Edward Burtynsky, Dandora Landfill #3, Plastics Recycling, Nairobi, Kenya 2016

 

di Marco Belpoliti

 

Tutto quello che scartiamo è colorato. Lo sono le plastiche, di cui facciamo ampio uso, anche se non dovremmo. Blu è il latte, rosse e trasparenti le bottigliette della Coca Cola, verde l’acqua frizzante, bianca la naturale, e anche i contenitori dei detersivi. Quello che gettiamo nella spazzatura finisce quasi sempre in luoghi speciali, le discariche, dove qualcuno prova a riciclare i nostri scarti. Edward Burtynsky ha fotografato dall’alto uno di questi spazi, a Nairobi. A un primo sguardo sembra un’installazione artistica, una di quelle che si vedono nei musei: mucchi di plastiche divise per colore, quasi una palette estesa. In alto ci sono i verdi, punteggiati di rosso; a lato, sulla destra, i bianchi; quindi ampie macchie arancioni e al centro grandi teli trasparenti. Ci stanno sedute sopra tre persone, due indossano camicie az-zurre, la terza una maglia rossa.
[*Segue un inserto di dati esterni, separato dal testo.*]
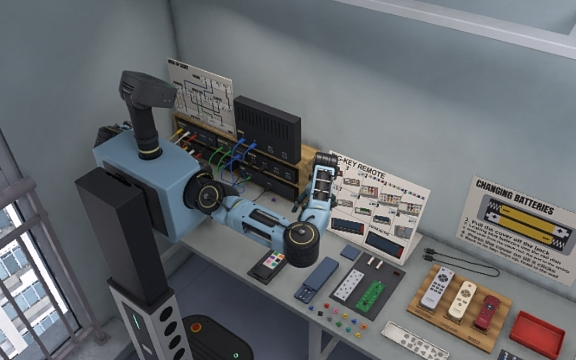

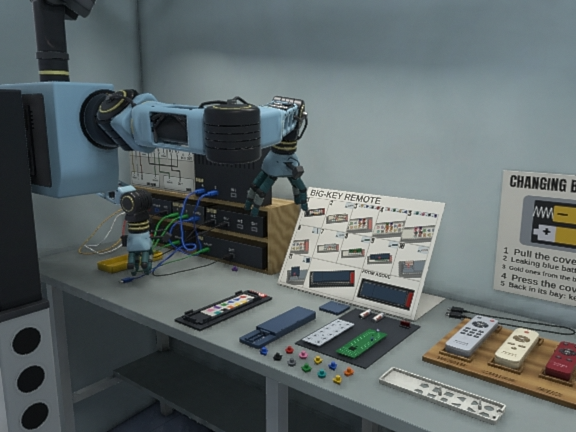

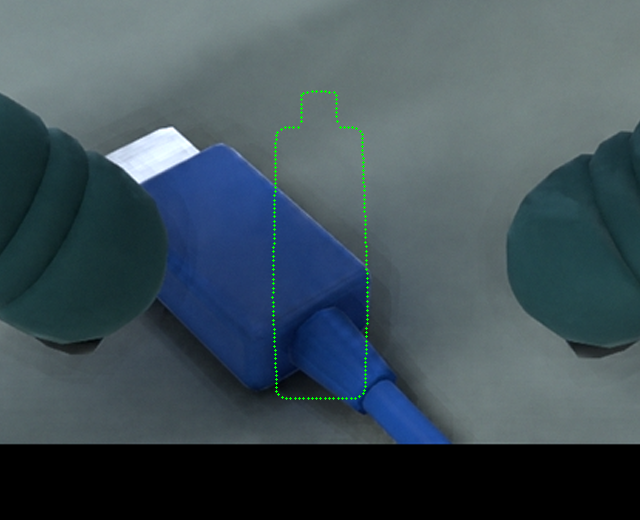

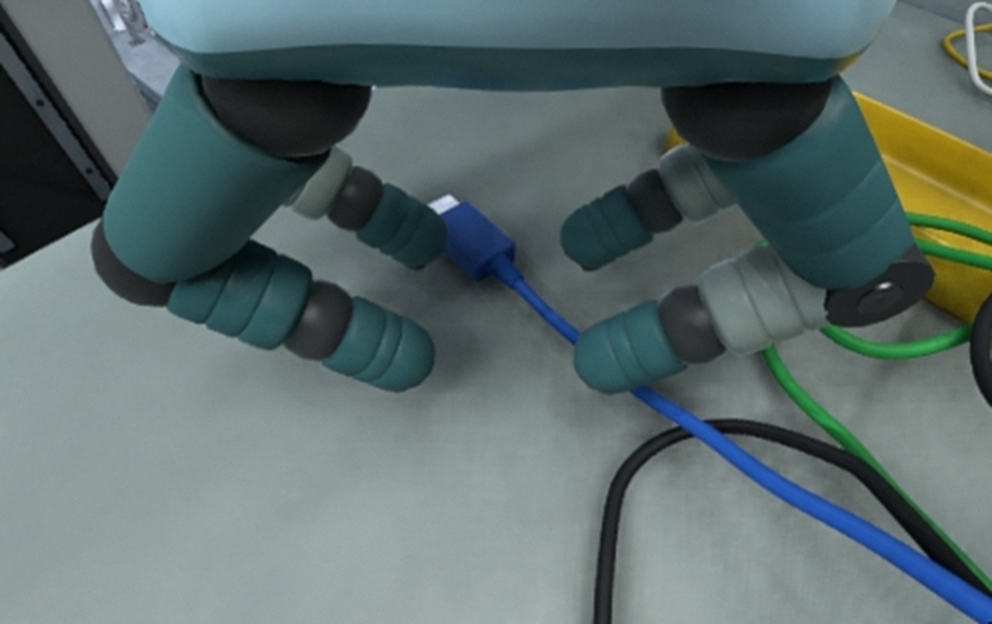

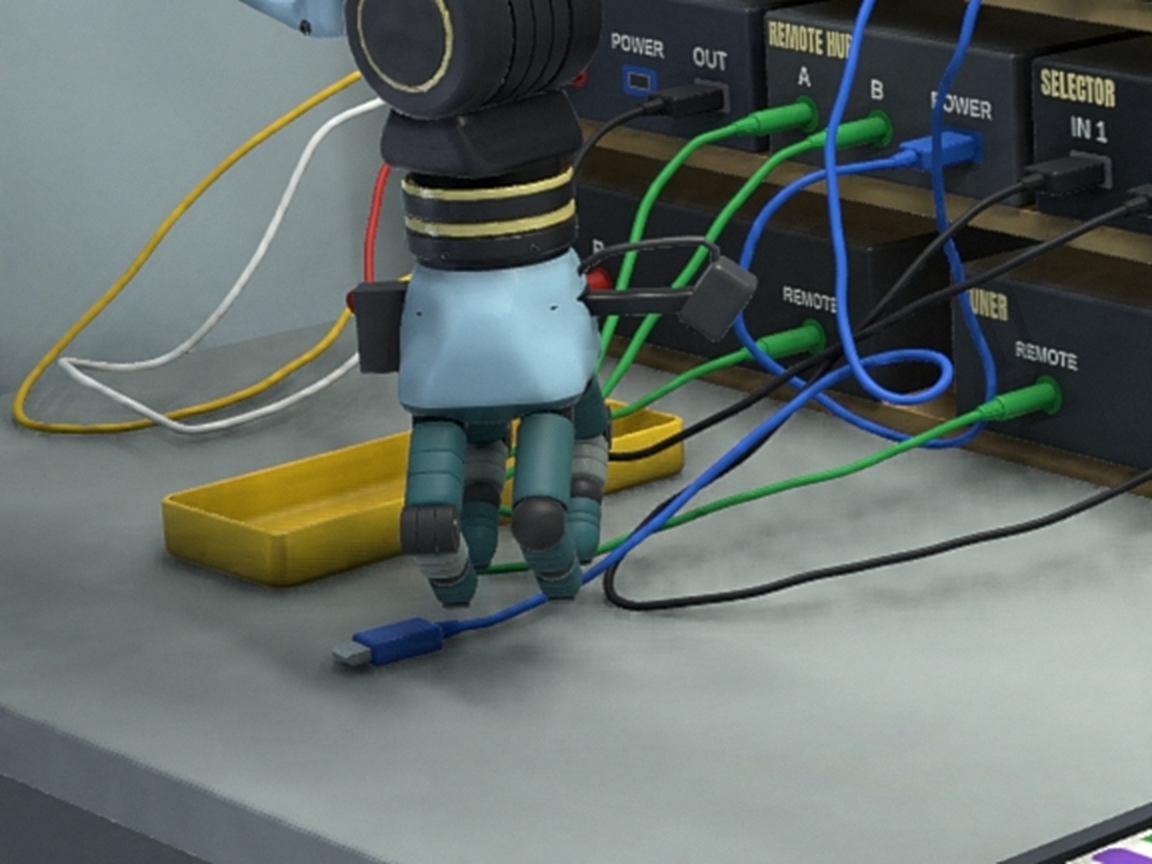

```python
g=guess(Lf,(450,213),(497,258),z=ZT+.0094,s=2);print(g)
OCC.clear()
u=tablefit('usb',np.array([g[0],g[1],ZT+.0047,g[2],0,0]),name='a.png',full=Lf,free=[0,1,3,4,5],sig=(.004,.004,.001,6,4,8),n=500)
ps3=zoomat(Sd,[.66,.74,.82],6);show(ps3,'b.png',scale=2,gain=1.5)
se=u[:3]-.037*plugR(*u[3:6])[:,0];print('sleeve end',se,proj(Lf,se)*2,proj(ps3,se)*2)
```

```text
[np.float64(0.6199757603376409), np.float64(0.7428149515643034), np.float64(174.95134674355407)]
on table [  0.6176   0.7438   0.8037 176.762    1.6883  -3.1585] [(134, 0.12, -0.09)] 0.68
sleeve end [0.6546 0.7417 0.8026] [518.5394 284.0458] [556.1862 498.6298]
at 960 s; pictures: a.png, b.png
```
C’è un cane sul mucchio, al centro, uno dei tanti cani africani che ti seguono dovunque, e poi una motocicletta con un portapacchi blu nel vialetto tracciato tra le plastiche. I ragazzi stanno dividendo le bottigliette secondo il colore, assemblandole dentro contenitori, a loro volta di plastica. Il colore dominante sembra il verde. Manlio Brusatin nel suo libro Verde (Marsilio) ci ha avvisati: «Il colore è più ciò che si pensa che ciò che si vede ». Non è solo una precisa lunghezza d’onda, o una sensazione, ma anche un’idea, un pensiero. Che quadro sarebbe questo, se l’avesse dipinto un artista?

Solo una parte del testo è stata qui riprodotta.